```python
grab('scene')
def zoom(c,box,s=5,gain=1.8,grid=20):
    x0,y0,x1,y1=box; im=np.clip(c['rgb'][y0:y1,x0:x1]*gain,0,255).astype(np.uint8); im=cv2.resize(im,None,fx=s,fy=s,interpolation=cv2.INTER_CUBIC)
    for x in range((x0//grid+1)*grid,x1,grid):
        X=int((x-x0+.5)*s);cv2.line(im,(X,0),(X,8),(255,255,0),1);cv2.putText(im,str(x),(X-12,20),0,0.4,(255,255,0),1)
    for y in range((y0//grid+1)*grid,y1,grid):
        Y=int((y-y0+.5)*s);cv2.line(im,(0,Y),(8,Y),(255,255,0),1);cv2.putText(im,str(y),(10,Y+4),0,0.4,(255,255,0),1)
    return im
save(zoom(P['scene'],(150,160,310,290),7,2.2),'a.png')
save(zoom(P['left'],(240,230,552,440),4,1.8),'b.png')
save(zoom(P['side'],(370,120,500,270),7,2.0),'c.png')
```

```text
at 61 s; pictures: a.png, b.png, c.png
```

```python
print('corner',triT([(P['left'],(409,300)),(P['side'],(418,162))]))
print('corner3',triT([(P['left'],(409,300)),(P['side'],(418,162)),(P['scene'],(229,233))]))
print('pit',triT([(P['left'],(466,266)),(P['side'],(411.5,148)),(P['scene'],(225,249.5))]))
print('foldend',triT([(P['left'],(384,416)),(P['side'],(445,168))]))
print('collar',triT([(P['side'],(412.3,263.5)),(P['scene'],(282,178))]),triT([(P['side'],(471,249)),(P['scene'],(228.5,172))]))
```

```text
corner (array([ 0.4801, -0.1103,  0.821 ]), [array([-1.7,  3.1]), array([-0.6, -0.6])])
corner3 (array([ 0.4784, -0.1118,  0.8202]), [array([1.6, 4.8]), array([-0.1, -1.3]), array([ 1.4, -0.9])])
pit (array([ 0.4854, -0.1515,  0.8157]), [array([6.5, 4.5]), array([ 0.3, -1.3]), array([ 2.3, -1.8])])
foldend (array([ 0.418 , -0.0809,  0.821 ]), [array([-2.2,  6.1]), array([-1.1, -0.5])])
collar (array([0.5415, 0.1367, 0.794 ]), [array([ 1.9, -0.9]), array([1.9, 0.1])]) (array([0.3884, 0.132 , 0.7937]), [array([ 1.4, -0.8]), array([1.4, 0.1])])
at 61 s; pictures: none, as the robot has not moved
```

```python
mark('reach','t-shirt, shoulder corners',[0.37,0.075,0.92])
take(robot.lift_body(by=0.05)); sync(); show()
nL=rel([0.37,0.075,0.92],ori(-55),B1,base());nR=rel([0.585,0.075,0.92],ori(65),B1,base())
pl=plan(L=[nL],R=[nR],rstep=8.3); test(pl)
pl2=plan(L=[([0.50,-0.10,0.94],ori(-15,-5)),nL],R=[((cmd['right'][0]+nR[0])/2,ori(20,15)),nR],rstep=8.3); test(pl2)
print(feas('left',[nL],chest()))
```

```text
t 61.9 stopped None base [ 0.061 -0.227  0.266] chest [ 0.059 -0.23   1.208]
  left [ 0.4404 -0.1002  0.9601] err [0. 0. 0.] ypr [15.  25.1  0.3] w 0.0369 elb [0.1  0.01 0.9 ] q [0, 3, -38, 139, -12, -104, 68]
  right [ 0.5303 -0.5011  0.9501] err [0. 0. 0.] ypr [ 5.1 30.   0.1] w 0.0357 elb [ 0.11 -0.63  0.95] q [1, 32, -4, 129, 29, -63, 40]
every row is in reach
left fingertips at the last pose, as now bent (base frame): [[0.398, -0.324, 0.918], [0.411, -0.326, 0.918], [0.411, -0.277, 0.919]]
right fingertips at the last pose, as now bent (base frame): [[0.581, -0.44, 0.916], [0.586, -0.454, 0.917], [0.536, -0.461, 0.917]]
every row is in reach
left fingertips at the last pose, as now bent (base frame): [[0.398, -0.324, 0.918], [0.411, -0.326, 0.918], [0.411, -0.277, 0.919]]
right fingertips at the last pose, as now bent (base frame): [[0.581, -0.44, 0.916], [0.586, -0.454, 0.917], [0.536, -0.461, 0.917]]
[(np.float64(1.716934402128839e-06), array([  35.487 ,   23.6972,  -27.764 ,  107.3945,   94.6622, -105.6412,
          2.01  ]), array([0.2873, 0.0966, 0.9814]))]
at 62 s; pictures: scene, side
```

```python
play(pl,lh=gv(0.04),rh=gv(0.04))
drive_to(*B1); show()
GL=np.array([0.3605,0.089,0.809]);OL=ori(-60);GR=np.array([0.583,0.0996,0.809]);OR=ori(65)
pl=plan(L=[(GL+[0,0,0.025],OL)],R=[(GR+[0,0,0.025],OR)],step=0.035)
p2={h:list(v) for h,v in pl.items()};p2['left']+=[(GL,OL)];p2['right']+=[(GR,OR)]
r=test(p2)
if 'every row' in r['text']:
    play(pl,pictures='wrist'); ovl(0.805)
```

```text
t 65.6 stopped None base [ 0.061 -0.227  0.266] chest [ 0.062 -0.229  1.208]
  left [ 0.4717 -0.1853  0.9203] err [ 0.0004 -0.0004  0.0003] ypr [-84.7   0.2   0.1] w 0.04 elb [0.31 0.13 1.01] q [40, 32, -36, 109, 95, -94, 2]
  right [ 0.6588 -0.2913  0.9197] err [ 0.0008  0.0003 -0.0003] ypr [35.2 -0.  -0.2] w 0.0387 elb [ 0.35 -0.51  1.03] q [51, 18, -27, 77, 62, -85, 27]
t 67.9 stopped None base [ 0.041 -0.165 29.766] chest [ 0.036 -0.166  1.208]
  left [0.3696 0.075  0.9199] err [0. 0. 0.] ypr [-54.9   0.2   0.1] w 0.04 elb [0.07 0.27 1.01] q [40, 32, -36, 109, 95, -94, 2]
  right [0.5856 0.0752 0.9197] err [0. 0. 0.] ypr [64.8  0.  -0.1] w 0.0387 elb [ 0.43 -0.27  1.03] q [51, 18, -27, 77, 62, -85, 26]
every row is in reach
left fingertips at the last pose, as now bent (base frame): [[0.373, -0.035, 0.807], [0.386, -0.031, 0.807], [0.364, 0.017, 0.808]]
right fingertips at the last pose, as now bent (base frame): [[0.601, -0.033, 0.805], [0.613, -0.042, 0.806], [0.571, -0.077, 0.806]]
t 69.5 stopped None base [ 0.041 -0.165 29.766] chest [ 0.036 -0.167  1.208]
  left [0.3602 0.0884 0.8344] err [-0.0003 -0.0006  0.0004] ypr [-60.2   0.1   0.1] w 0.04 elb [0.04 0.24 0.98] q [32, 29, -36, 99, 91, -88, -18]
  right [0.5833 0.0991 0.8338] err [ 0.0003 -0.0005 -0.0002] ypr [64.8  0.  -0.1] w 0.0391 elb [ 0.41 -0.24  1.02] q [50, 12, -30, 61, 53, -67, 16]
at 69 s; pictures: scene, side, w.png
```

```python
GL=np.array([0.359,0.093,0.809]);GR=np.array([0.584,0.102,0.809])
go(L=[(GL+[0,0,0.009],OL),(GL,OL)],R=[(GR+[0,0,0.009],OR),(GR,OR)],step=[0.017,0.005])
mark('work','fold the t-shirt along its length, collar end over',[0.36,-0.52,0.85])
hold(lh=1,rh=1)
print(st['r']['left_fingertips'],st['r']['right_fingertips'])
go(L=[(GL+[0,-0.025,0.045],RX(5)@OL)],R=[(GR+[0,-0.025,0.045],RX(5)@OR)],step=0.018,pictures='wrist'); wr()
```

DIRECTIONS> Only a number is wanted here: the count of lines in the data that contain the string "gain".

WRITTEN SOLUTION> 2